Usually something I’ve heard recently.
Almost always when I’m doing something repetitive like walking or doing dishes.
Sometimes tunes pop into my head triggered by a name or something somebody said.

cage's avatar

It happens to almost everyone.
It’s simply a lapse in you short term memory.
Say if you go an listen to a song before you leave the house. It’s the last dominant thing you’ll hear. It sort of gets passed through into long term memory whether you want it to or not, and it stay in the short term because there’s nothing of that kind to replace it.

Interestingly it doesn’t happen to dogs because their short term memory works differently to ours.

Bluefreedom's avatar

Yes, and the worst part is, sometimes I get a certain song in my head that I DON’T want there for any reason and it won’t go away no matter how hard I try to distract myself. In cases like this, I’ll go find a music source at my earliest opportunity and try to listen to other music to drown out the one in my head making me insane.

Harp's avatar

Pachelbel’s Canon has been my almost constant companion for over a year now. I used to like it. Now, not so much.

GAMBIT's avatar

Constantly it is how I deal with life. When I go home I put on my “space helmet” (earphones) and let “Scotty beam me up”. When I am listening to a good song my troubles go away. Music is therapy for me and a good tune left in my head can help me through the day.

Grisson's avatar

Usually putting on earphones an listening to something else will cure an earworm for me.

@cage I dunno. I heard my dog woofing out the tune to ‘It’s a Small World After All’.

jbfletcherfan's avatar

There’s a song we sang this Christmas at our concert called “Hot Chocolate”. I CAN’T get it out of my head. I love it! If you’d like to hear it, go to jwpepper.com. type in ‘hot chocolate’ for the key word. When it comes up, scroll about half way down the page & click on Mp3 audio. It’ll load & play. It’s a great song. I think I’ll still be singing it in July! We had such a fun time singing it.

Critter38's avatar

I’m not sure if others have had this experience, but I’ve spent a bit of time in very remote places for sometimes several months in a row with no music whatsoever.. That’s when it gets really interesting, because there is no external musical stimulus and sometimes the songs that pop up aren’t ones you particularly liked, and often you haven’t heard them since you were a kid…and as you say sometimes they’re from cartoons or tv ads etc..

So absolutely. My experience is the less music you hear, the more music you hear…
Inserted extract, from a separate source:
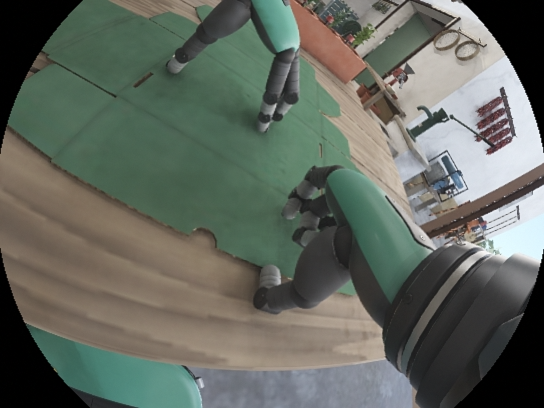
Beethoven’ 9th often pops in, but so does the bananasplits themesong?, the vegemite tune (for fellow Aussies)?, and Bad Moon Rising by Creedence???..repeatedly…no idea why, never owned an album, came out before I was born I think…

wilhel1812's avatar

Allways, and it’s allways 2–4 songs at the same time!

loser's avatar

I’ve had the same Flock Of Seagulls song running through my head since Saturday! It’s driving me nuts!!! I guess I should be happy it’s not Pachelbel’s Canon, though…

augustlan's avatar

Every day. All. Damn. Day. Mostly it’s just in the background, which is annoying – but not terrible. In quiet moments, it can drive me absolutely ‘round the bend. Unless I am seriously exhausted, it is really distracting at bedtime. I have to drown it out by singing lullabies (loudly) in my head. I’ve often wondered if it’s not one of the reasons I can’t handle a lot of noise and chaos around me. The outside stimulation combined with the constant inside stimulation may just be too much for me.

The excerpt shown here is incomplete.